2013 WI App 113, 838 N.W.2d 103, 350 Wis. 2d 435, 2013 WL 3984165, 2013 Wisc. App. LEXIS 647
CourtCourt of Appeals of Wisconsin
DecidedAugust 6, 2013
DocketNo. 2012AP2639
StatusPublished
Cited by1 cases

This text of 2013 WI App 113 (Darboy Joint Sanitary District No. 1 v. City of Kaukauna) is published on Counsel Stack Legal Research, covering Court of Appeals of Wisconsin primary law. Counsel Stack provides free access to over 12 million legal documents including statutes, case law, regulations, and constitutions.

Bluebook
Darboy Joint Sanitary District No. 1 v. City of Kaukauna, 2013 WI App 113, 838 N.W.2d 103, 350 Wis. 2d 435, 2013 WL 3984165, 2013 Wisc. App. LEXIS 647 (Wis. Ct. App. 2013).

Opinion

BRENNAN, J.

¶ 1. The Town of Harrison ("the Town") and the Darboy Joint Sanitary District No. 1 ("the Sanitary District") appeal from the circuit court's orders: (1) granting the City of Kaukauna's ("the City") motion to dismiss the complaint and denying the Town and the Sanitary District's motion for summary judgment; and (2) denying the Town and the Sanitary District's motions for reconsideration and injunctive relief. The circuit court concluded that neither the Town nor the Sanitary District had standing to bring a claim challenging the City's purportedly unanimous [439]*439annexation, pursuant to Wis. Stat. § 66.0217(2) (2009-10),1 of eight acres of land previously within the Town and serviced by the Sanitary District ("the Subject Territory"). The Town and the Sanitary District disagree with the circuit court's conclusion, arguing that not only do they each have standing to bring a claim against the City, but that the City's annexation of the Subject Territory was improper. For the reasons which follow, we affirm the circuit court.

BACKGROUND

¶ 2. On October 19, 2010, the City adopted Ordinance No. 1644. According to the Ordinance, a Petition for Direct Annexation, signed by John L. Van Treeck and John J. Van Treeck, the sole owners of the Subject Territory, had been filed with the City's Clerk/Treasurer and the Town's Clerk. Accompanying the Petition was a scale map and a legal description of the property to be annexed, showing the boundaries of the Subject Territory and the relation of the Subject Territory to the City. The Ordinance proclaimed, pursuant to Wis. Stat. § 66.0217,2 that the Subject Territory was being annexed for purposes of providing municipal services.

¶ 3. The Subject Territory is located solely in Calumet County, and the City is located solely in Outagamie County. The Town Board never adopted a resolution approving the annexation. To the contrary, [440]*440the Town Board adopted a resolution formally disapproving the annexation.

¶ 4. In January 2011, the Town and the Sanitary District filed suit against the City, alleging that Ordinance No. 1644 did not comport with the requirements of Wis. Stat. § 66.0217(14).3 The City filed a motion to dismiss, arguing that none of the plaintiffs had standing to challenge the annexation. The Town and the Sanitary District disagreed and filed a motion for summary judgment.

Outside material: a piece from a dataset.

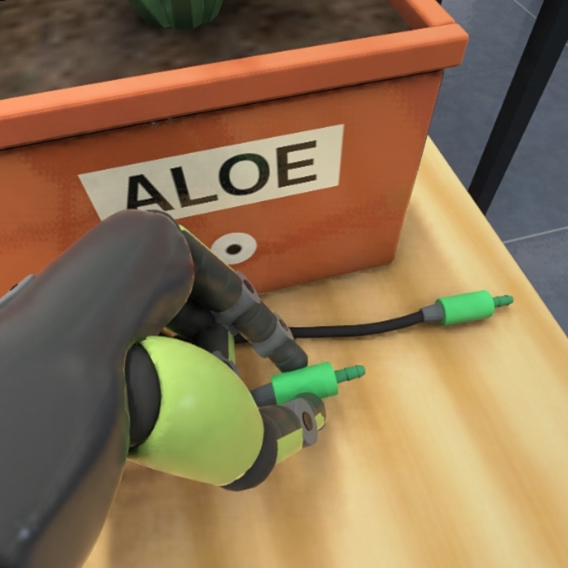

¶ 5. Following an incredibly thorough and well-reasoned oral decision, the circuit court agreed with the City on all grounds. The circuit court dismissed the Town's claims, concluding that Wis. Stat. § 66.0217(ll)(c) bars towns from pursuing an action to declare an annexation void for failure to comply with § 66.0217(2). The circuit court dismissed the Sanitary District's claims, concluding that the Sanitary District did not have a legal interest protected by § 66.0217 and therefore also lacked standing to bring the case. The circuit court also denied the Town and the Sanitary District's subsequent motions for reconsideration and injunctive relief. The Town and the Sanitary District appeal.

DISCUSSION

¶ 6. The Town and the Sanitary District challenge the circuit court's decision that neither plaintiff has standing. They also contend that Ordinance No. 1644 is invalid because it does not comport with the requirements of Wis. Stat. § 66.0217(2) in that the Town Board did not approve of the proposed annexation pursuant to [441]*441§ 66.0217(14)(b)l. Because we agree with the circuit court that neither party has standing to bring a claim challenging Ordinance No. 1644, we need not address the validity of the Ordinance. We address the standing of each plaintiff in turn.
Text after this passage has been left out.